L’année 2019 marque le 75e anniversaire de l’opération Market Garden, la campagne audacieuse mais infructueuse visant à capturer des ponts enjambant plusieurs rivières aux Pays-Bas afin d’ouvrir un corridor par lequel les forces terrestres alliées pourraient passer pour éventuellement mettre fin à la guerre avant Noël 1944.

Beaucoup croyaient que les « boches » ne sauraient se relever des pertes terribles qu’ils avaient subies durant la campagne de Normandie en 1944 et leur retraite en France et en Belgique. Les Alliés n’avaient plus qu’à mener une grande opération offensive pour mettre fin à la guerre avant Noël.
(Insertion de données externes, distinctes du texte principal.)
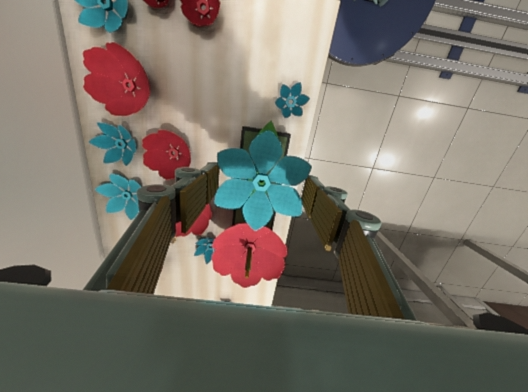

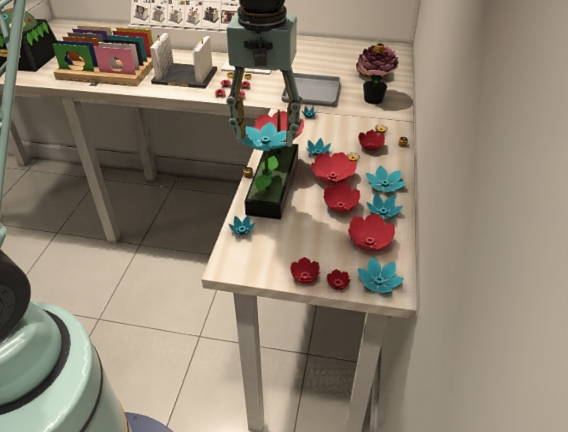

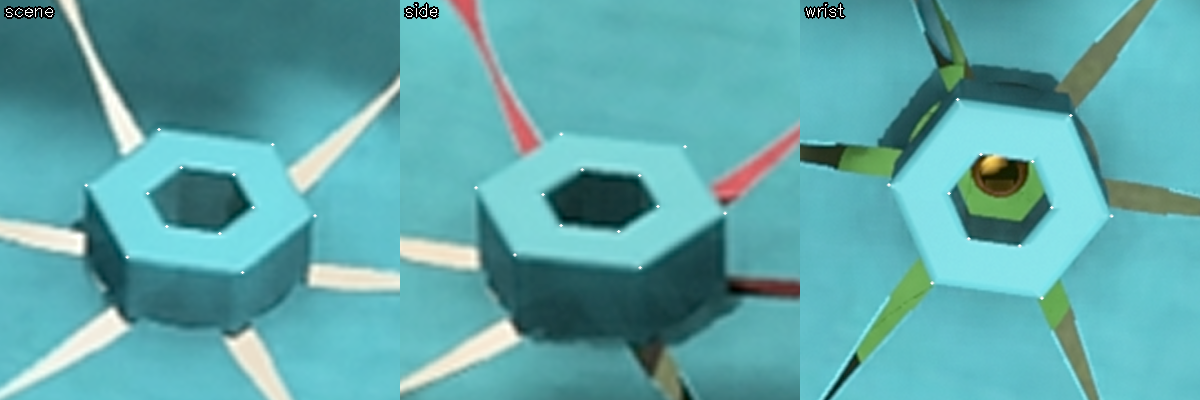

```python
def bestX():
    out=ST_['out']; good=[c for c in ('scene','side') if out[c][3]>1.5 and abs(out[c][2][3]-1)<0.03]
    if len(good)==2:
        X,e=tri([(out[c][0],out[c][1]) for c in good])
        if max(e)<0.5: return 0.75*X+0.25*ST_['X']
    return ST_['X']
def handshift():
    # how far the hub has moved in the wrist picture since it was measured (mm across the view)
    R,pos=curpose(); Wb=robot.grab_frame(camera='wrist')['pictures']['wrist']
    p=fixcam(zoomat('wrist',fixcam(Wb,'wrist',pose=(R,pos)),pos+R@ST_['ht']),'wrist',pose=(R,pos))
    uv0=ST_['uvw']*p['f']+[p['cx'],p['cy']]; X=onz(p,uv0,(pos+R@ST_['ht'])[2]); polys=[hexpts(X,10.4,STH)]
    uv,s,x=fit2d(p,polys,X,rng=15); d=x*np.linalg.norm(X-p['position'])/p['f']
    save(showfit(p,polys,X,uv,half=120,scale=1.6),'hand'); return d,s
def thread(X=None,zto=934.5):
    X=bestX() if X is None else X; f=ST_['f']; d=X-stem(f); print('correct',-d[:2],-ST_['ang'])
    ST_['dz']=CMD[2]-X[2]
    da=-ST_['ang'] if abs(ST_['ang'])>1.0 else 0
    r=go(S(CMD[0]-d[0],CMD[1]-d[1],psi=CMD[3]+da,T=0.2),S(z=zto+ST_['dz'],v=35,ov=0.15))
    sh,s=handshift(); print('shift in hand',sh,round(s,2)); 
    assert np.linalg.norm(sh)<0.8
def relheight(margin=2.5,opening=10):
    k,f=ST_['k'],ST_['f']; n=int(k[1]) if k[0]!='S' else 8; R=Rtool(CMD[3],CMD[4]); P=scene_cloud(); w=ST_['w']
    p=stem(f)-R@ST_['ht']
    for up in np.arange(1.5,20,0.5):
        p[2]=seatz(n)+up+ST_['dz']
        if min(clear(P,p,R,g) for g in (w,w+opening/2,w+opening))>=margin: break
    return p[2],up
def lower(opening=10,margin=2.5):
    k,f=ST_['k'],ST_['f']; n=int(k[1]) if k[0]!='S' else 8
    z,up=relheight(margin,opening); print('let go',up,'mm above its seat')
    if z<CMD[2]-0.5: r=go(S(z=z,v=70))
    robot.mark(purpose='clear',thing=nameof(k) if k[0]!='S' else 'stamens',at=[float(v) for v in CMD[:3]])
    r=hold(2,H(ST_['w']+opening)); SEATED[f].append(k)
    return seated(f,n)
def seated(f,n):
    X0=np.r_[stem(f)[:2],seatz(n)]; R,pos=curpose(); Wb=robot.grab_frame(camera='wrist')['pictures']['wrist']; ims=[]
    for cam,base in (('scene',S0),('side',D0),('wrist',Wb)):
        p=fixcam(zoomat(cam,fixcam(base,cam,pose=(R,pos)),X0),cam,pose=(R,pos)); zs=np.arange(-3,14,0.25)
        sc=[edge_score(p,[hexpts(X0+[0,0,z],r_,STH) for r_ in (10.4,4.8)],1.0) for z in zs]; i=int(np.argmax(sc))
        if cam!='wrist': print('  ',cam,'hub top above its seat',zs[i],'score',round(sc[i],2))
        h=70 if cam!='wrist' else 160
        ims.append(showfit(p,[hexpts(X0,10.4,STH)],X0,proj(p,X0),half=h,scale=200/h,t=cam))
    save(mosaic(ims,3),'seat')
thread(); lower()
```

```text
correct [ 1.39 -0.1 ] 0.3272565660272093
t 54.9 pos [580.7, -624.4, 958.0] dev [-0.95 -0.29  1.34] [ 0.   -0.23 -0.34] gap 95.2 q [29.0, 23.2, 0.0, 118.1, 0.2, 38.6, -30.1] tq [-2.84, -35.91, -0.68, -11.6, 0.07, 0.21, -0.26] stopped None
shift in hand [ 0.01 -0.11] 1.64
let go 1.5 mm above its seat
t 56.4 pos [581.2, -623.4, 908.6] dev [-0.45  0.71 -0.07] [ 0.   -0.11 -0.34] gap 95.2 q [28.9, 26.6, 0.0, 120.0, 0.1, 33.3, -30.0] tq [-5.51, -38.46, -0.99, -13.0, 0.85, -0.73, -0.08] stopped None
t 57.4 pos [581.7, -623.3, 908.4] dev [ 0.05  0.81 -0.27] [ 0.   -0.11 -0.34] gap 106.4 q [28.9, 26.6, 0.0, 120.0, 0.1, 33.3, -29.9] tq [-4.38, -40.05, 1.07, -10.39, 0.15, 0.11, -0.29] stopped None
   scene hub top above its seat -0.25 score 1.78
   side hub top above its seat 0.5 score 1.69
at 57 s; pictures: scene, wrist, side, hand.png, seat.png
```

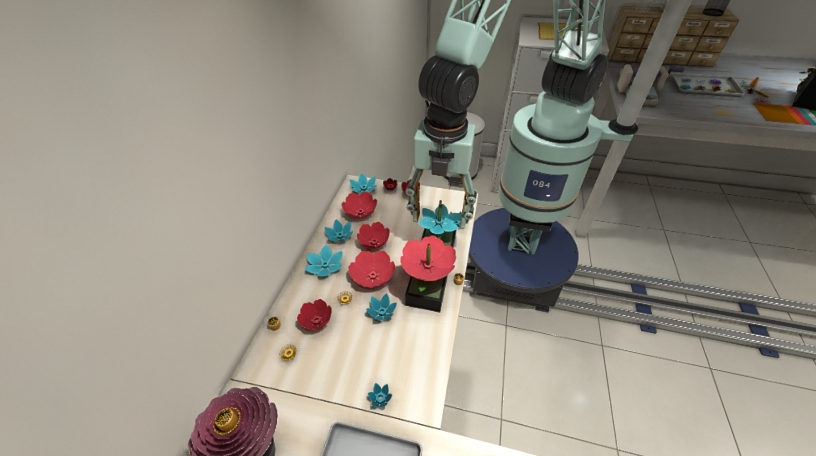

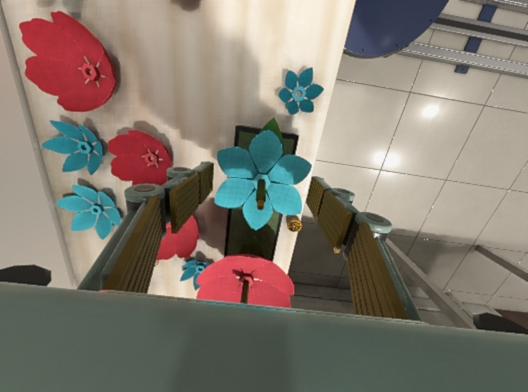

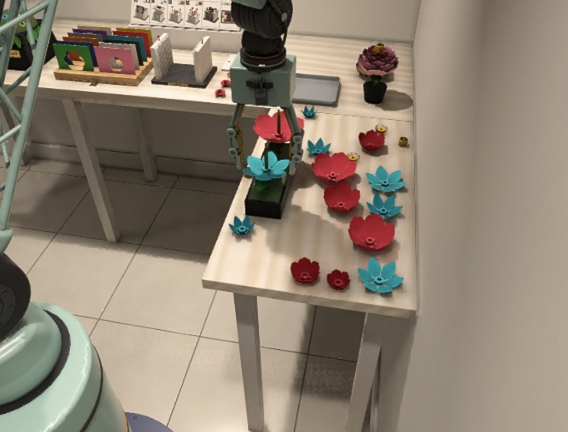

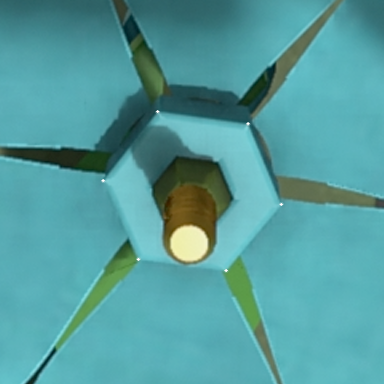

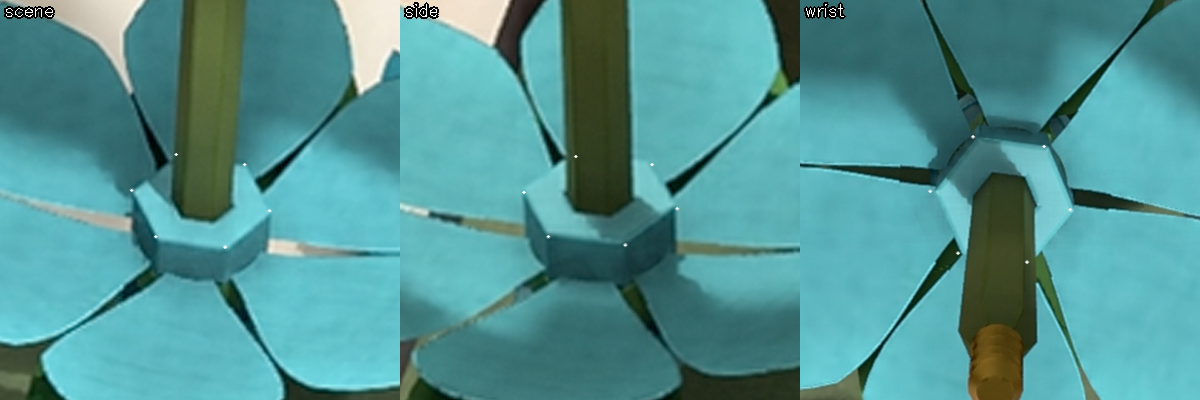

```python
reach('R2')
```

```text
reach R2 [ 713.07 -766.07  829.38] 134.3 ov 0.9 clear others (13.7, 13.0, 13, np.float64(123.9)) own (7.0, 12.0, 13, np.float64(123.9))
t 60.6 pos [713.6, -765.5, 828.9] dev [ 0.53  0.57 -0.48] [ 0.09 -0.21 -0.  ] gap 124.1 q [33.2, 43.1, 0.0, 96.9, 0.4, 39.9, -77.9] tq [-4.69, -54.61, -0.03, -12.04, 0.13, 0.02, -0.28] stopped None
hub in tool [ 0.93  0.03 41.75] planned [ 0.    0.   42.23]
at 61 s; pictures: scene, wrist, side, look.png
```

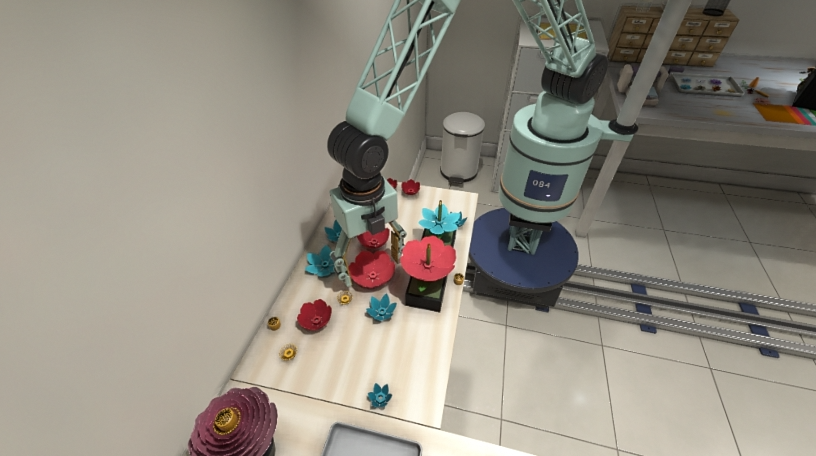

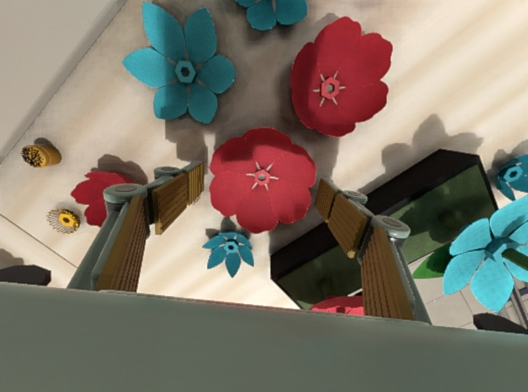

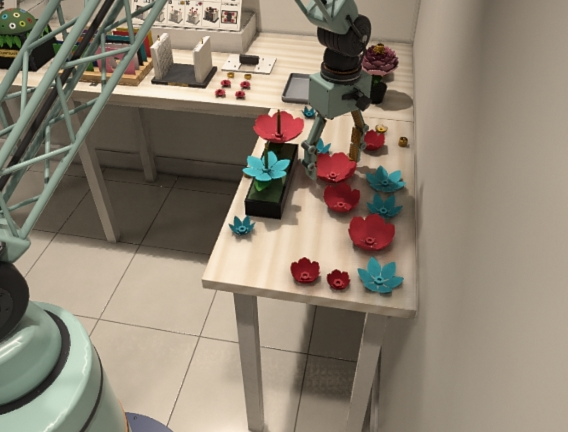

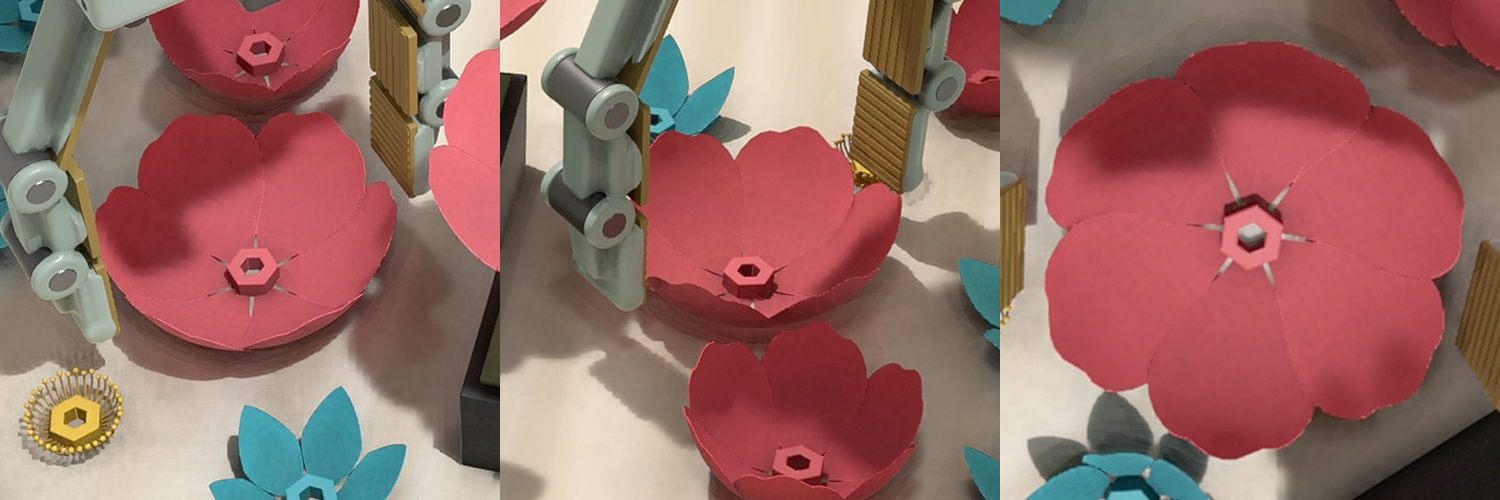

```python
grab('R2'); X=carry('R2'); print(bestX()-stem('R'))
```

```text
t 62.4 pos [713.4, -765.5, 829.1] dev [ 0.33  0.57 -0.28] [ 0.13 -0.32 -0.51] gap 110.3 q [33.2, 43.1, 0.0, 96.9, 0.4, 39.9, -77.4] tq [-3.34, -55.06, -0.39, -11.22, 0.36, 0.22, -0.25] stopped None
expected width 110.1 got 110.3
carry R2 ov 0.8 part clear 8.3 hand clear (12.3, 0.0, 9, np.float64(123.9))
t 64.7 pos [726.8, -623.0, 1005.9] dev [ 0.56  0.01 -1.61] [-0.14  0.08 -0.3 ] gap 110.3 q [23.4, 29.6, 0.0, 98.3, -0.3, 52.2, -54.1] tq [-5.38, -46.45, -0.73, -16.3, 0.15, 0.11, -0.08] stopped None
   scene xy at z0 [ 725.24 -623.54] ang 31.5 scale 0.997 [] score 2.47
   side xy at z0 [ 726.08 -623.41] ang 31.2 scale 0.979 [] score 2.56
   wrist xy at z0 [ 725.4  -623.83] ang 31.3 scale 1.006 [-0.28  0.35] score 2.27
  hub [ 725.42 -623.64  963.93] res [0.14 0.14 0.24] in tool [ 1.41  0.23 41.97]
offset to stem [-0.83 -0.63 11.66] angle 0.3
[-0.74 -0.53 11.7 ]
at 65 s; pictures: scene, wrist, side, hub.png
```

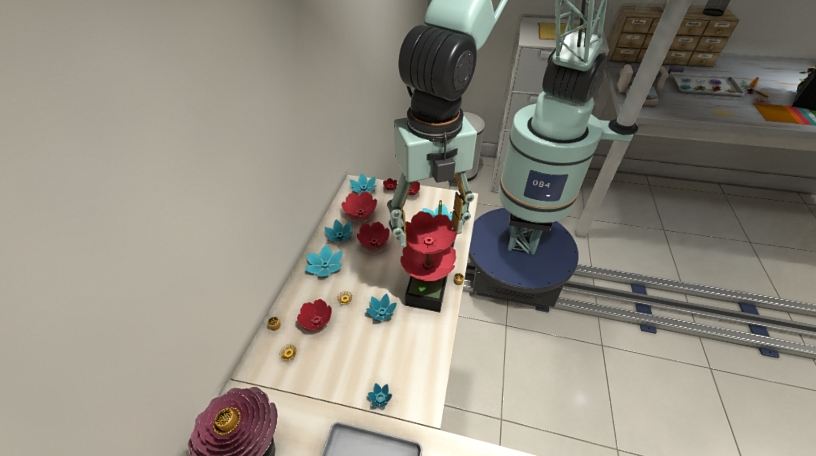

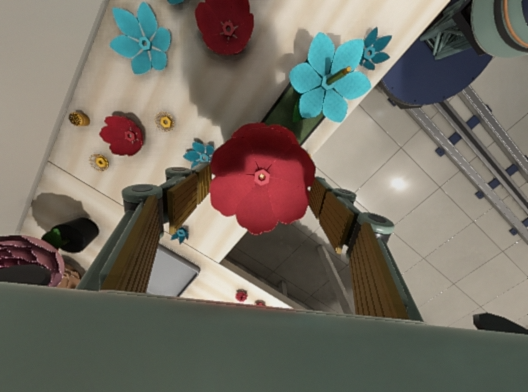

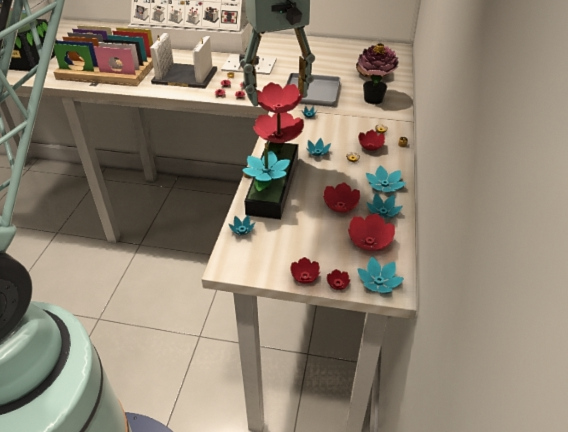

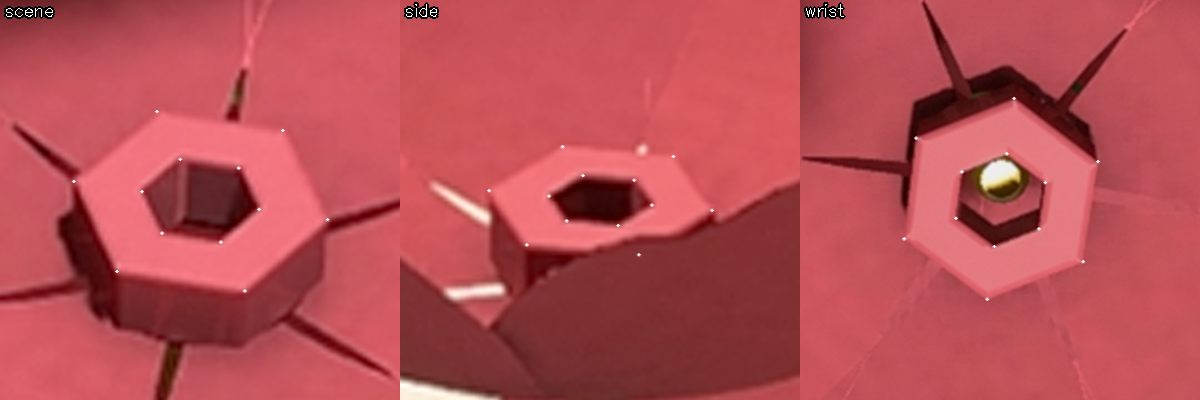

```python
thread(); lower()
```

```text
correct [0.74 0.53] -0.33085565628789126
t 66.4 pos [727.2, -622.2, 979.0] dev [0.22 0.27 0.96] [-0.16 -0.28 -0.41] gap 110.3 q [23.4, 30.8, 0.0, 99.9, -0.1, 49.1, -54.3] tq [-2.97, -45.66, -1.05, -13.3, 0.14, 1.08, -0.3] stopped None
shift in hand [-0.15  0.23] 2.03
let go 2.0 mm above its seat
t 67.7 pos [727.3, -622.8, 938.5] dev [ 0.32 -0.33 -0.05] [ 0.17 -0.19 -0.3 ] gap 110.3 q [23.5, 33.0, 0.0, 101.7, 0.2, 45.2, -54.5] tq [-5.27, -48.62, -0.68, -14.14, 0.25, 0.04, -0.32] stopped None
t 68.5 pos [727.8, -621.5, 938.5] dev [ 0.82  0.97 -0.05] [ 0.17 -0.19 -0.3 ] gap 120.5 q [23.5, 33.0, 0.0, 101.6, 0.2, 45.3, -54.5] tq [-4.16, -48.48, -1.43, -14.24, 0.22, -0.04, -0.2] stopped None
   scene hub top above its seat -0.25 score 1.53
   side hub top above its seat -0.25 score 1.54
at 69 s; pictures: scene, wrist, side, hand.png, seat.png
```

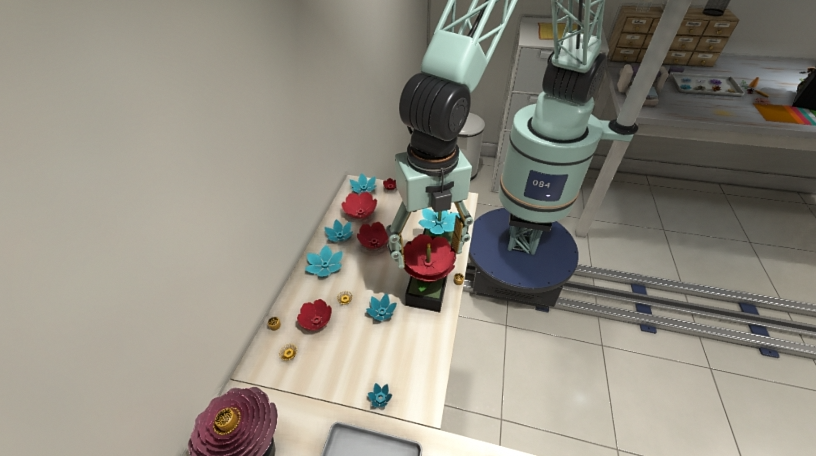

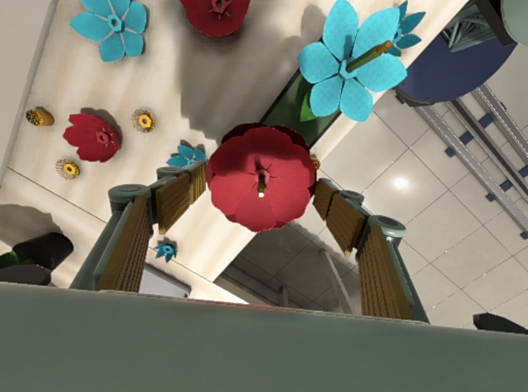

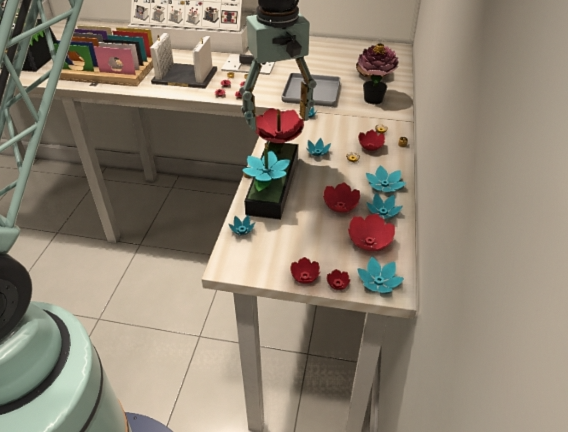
C’est, du moins, ce qu’on croyait.

L’opération Market Garden était une tentative audacieuse élaborée par le maréchal sir Bernard Law Montgomery visant à créer un corridor de 103 kilomètres à travers les Pays-Bas occupés et d’établir une tête de pont au-dessus du Rhin, contournant ainsi les positions défensives allemandes à l’intérieur de la « ligne Siegfried ». Menée du 17 au 25 septembre 1944, l’opération s’est déroulée en deux parties : « Market », la partie de l’opération pendant laquelle la First Allied Airborne Army, comprenant la 82e et la 101e Division aéroportée des États-Unis, et la 1re Division aéroportée britannique devaient sauter en parachute dans les environs de neuf ponts traversant diverses rivières et tenter la prise de ceux-ci, et « Garden », un assaut terrestre par le XXXe corps d’armée britannique pour relever les forces aéroportées et consolider les gains des Alliés.

L’opération était fortement tributaire de la puissance aérienne alliée, et le personnel de l’Aviation royale canadienne (ARC) était au cœur de celle-ci du début à la fin.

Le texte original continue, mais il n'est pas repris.